Faculty of Electronics, Telecommunications and Informatics, Gdańsk University of Technology, 80-233 Gdańsk, Poland.
Sensors (Basel). 2021 Jun 11;21(12):4035. doi: 10.3390/s21124035.
Data reusability is an important feature of current research, just in every field of science. Modern research in Affective Computing, often rely on datasets containing experiments-originated data such as biosignals, video clips, or images. Moreover, conducting experiments with a vast number of participants to build datasets for Affective Computing research is time-consuming and expensive. Therefore, it is extremely important to provide solutions allowing one to (re)use data from a variety of sources, which usually demands data integration.

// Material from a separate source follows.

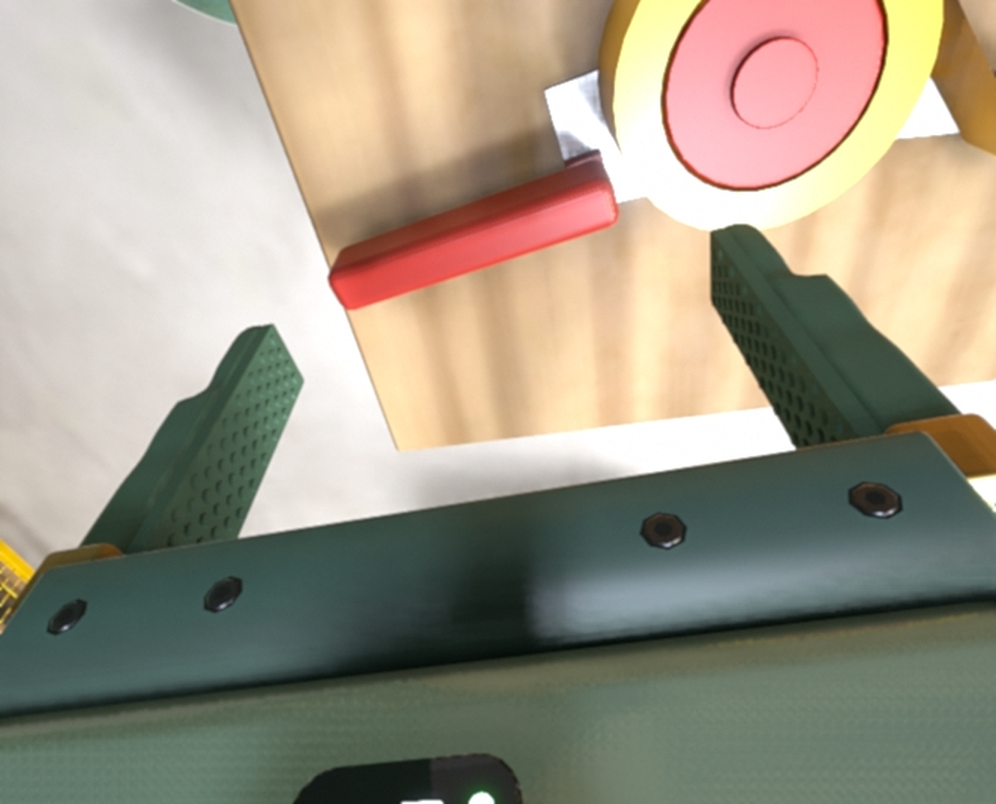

This paper presents the Graph Representation Integrating Signals for Emotion Recognition and Analysis (GRISERA) framework, which provides a persistent model for storing integrated signals and methods for its creation. To the best of our knowledge, this is the first approach in Affective Computing field that addresses the problem of integrating data from multiple experiments, storing it in a consistent way, and providing query patterns for data retrieval. The proposed framework is based on the standardized graph model, which is known to be highly suitable for signal processing purposes. The validation proved that data from the well-known AMIGOS dataset can be stored in the GRISERA framework and later retrieved for training deep learning models. Furthermore, the second case study proved that it is possible to integrate signals from multiple sources (AMIGOS, ASCERTAIN, and DEAP) into GRISERA and retrieve them for further statistical analysis.
数据可重用性是当前研究的一个重要特征,不仅在科学的各个领域如此。情感计算领域的现代研究通常依赖于包含实验产生的数据(如生物信号、视频剪辑或图像)的数据集。此外,为了进行情感计算研究,需要耗费大量时间和金钱来招募大量参与者以构建数据集。因此,提供允许从各种来源(重新)使用数据的解决方案非常重要,这通常需要数据集成。本文提出了 GRISERA(Graph Representation Integrating Signals for Emotion Recognition and Analysis)框架,它提供了一种持久的模型来存储集成信号,并提供了创建它的方法。据我们所知,这是情感计算领域中第一个解决从多个实验集成数据、以一致的方式存储数据以及提供数据检索查询模式的问题的方法。该框架基于标准化图形模型,该模型非常适合信号处理目的。验证证明,可以将来自著名的 AMIGOS 数据集的数据存储在 GRISERA 框架中,并在以后用于训练深度学习模型。此外,第二个案例研究证明,可以将来自多个来源(AMIGOS、ASCERTAIN 和 DEAP)的信号集成到 GRISERA 中,并检索它们进行进一步的统计分析。